Sexual Silences or Lost Legacies: A Mother Beyond Queen Mother
The incident in Namasole Namaganda’s life can be located within the agency of a mother reclaiming her body, her narrative and her sexuality. Namasole Namaganda’s body was the space through which her narrative and sexuality were expressed. Her fate reveals the politics of the maternal body as it recentered itself to shed off the taboos, customs, and myths that were written on it. Through the Namasole’s actions, she reproduced a power borne out of birthing; using her body to birth the abominable because it was only through the birth of the abominable that she would claim her freedom, perform her freedom and attain liberty to choose who she had sex with and who had claim over her sexuality.

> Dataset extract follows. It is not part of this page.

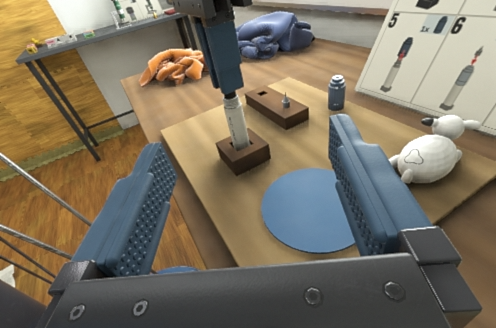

Caught between an ancient traditional system and a new colonial one, the Namasole’s (Queen mother’s) sexuality, while not killed and muted by power, was not without consequences. Her commoner husband Reverend Simon Kigozi was charged with trespassing on royal court and poaching the Namasole (queen mother) (Daily Monitor, 2011), and upon conviction was banished from Buganda kingdom. The priest who officiated at their wedding was forced to resign from the church and he returned to his village in Buikwe. The Katikiro (prime minister) of Buganda Kagwa Nsibirwa who had given permission to the Namasole to marry the commoner was assassinated and the Kingdom came up in riots (Thompson 30). The Namasole (Queen mother) was stripped of title, rank and property (Musisi 1996). She died in 1956 from ovarian cancer. The Namasole paid a very high price for a mother’s sexual freedom. Musisi (1996) argues that history has chosen to go silent on Namasole Namaganda, because her actions caused a fissure in Buganda. For a mother who existed in a time when both Christianity and indigenous belief systems presented a mother’s body as sacred; she used the same body to deconstruct the myth and to construct a new myth upon which her legacy is based.

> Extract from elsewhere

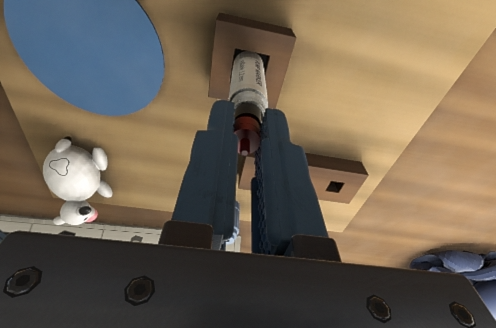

However, Namasole Namaganda repeatedly mediated life and death, sacrificing her own body for the well-being of its duty to motherhood as an institution. In choosing to live her life on her terms, she shattered narratives of sexual pleasure exclusivity, navigated a gendered social justice system and through her choices helped mothers re-invent themselves, and their identities beyond motherhood to become visible as sexual beings. This was against the invisible cultural cloak that often overshadowed them, which dictated that they care for their children and consequently kill off any desires that were seen to be a threat to their maternal roles.
Conclusion
The article discussed how sex and motherhood are shaped by taboos, myths and beliefs and analyses how mothers, through the use of their maternal bodies respond to these conceptualizations. By using a historical event, I located this reclamation of mothers’ sexualities in the story of Lady Namaganda Irene Namaganda, the Namasole (Queen mother), and argued that she used her motherhood to reclaim her identity, her sensuality and her body from the control of both traditional and colonial culture. In doing this, she freed other women from the hold that motherhood had, and shaped how sex and motherhood become linked beyond life giving and birth, to become a rebirth for the body that was “sexually killed and muted by power.”